Landscape with visual effects

Abdel-Ghafur
by J.P. Apruzzese

Servant of the Forgiver

Not long after he arrives in the oasis he sees the haloed figures flicker across the Not long after he arrives in the oasis, he sees the haloed figures flicker across the bedroom wall in the middle of the night for the first time. Each time they appear it’s the same, he sits up in bed, shivering, sweat amassing on his back like a colony of ants, his eyes tracking the halos until they’re no longer there. Each time, though he wants to see them, though he searches the dark walls for them, there’s nothing, not a trace, though he’s hoping, hoping they’re more than passing headlights or reflections in a mirror or something he’s never noticed but should have – a presence, but of what?

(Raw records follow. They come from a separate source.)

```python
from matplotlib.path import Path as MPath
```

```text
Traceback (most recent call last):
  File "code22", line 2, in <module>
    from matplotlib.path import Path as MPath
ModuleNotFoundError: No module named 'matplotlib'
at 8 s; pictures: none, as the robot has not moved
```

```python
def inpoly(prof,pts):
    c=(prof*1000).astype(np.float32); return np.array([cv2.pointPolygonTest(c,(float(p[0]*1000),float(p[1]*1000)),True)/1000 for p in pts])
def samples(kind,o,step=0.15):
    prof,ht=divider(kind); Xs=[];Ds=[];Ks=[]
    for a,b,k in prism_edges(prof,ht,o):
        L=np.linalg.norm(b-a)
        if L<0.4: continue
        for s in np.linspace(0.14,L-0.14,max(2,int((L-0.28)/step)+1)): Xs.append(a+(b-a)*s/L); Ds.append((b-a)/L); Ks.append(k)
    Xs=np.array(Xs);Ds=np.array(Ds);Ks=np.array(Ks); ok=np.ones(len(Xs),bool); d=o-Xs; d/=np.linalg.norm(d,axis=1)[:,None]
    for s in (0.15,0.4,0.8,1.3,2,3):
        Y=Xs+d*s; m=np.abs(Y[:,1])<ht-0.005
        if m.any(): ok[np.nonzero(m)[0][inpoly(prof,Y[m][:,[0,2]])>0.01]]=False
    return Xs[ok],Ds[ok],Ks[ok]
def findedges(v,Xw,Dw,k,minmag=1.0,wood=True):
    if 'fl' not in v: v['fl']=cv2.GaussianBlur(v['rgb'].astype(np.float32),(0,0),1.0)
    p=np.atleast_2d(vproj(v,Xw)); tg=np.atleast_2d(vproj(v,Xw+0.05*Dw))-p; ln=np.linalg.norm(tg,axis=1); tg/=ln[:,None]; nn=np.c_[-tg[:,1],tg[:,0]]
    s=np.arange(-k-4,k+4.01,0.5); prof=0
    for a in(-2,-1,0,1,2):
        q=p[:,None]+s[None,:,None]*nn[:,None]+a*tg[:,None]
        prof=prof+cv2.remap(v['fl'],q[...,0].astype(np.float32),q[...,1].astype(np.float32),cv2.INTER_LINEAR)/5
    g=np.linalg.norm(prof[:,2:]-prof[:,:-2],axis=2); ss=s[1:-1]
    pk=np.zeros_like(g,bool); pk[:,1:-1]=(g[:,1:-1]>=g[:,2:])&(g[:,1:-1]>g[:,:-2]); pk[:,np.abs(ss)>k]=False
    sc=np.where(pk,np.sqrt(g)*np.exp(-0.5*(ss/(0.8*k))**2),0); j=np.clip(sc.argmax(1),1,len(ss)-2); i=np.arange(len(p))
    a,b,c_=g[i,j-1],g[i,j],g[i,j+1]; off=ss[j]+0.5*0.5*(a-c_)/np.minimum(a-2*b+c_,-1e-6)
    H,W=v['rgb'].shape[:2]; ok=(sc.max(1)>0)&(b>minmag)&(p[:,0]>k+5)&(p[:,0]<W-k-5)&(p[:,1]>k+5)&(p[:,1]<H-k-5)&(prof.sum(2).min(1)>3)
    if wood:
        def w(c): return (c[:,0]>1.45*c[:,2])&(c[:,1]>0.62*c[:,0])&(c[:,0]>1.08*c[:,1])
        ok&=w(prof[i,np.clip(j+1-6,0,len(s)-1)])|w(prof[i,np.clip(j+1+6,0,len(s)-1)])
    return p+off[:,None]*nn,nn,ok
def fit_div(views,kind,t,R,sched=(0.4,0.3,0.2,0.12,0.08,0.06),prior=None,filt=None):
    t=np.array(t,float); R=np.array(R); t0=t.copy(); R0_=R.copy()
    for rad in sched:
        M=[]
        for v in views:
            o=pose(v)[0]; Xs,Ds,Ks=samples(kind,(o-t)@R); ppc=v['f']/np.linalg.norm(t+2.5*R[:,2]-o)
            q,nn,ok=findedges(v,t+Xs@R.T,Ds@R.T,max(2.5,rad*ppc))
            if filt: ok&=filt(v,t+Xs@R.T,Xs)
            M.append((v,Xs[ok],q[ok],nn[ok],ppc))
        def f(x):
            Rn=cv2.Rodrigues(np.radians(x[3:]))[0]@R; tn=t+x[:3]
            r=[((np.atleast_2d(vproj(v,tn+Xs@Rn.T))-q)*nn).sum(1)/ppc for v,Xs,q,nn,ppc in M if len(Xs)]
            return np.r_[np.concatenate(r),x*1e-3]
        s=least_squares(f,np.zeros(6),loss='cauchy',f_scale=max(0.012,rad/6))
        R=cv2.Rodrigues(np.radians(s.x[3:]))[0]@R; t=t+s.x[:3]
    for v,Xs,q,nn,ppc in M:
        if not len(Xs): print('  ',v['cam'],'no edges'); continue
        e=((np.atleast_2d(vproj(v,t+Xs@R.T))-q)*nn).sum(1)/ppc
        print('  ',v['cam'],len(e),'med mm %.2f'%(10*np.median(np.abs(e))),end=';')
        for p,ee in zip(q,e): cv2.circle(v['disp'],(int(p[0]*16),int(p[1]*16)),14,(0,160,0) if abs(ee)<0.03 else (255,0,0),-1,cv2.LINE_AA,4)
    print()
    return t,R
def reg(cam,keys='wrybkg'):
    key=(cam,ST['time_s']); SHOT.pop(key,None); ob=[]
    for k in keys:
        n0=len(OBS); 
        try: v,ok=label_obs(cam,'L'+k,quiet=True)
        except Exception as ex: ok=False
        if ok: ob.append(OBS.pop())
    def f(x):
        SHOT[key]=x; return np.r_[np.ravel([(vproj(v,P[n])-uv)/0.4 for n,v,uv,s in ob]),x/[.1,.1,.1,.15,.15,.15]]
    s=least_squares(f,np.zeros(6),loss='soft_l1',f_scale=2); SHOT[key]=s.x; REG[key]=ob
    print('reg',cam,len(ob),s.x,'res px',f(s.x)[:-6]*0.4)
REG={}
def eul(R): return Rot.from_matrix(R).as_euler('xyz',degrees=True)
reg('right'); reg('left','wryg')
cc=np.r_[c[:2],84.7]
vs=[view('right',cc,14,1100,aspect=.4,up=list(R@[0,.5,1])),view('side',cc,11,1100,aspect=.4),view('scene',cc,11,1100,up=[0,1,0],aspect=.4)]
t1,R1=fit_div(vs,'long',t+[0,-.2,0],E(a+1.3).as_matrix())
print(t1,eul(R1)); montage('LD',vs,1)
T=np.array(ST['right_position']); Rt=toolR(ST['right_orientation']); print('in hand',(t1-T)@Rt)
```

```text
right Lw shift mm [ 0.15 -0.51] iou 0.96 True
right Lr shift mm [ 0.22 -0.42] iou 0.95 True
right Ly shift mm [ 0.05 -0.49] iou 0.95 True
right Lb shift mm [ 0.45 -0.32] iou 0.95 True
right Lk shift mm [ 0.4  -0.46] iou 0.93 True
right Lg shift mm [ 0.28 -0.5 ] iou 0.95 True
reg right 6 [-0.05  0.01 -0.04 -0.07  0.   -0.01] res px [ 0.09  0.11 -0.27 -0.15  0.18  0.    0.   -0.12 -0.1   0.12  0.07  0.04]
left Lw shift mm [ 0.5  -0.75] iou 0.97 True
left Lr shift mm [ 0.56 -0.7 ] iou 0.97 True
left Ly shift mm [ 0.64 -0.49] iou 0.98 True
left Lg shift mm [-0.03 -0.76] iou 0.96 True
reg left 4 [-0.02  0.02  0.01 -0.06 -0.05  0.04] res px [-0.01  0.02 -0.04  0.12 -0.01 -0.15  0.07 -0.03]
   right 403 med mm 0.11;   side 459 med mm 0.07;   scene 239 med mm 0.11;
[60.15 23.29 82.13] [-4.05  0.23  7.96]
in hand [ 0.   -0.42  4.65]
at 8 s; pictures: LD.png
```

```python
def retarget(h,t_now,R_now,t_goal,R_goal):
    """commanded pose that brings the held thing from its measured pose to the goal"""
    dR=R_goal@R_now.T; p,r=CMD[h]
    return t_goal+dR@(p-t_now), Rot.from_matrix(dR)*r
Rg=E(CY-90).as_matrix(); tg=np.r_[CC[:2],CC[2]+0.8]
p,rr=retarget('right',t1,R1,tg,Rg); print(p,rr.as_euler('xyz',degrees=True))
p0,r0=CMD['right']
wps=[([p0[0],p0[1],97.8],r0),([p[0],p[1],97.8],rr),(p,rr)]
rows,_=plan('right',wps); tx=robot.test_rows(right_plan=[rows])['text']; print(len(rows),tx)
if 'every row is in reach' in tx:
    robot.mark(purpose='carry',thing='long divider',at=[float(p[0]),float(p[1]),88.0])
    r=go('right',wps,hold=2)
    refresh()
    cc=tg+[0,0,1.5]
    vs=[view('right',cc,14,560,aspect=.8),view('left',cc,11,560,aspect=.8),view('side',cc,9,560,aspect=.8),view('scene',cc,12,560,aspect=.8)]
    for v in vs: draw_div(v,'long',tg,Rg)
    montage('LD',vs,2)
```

Until one day, the haloes vanish from the walls, and he hears something else he shouldn’t, at that hour and in that place: a car engine idling outside. He takes feline steps from the bed to the window where the pungent smell of petroleum pinches his nose and there, in the penumbra, he sees a black jeep with black windows and black headlights sitting in the dirt driveway awash in moonlight. He watches, unable to move, wondering if someone isn’t watching him in turn from behind its black windows, when the vehicle shifts into gear and follows the road into the oasis. A local, no doubt, he thinks, and goes to the bathroom to towel the sweat from his body, still wondering, who could be watching, how could they have found me.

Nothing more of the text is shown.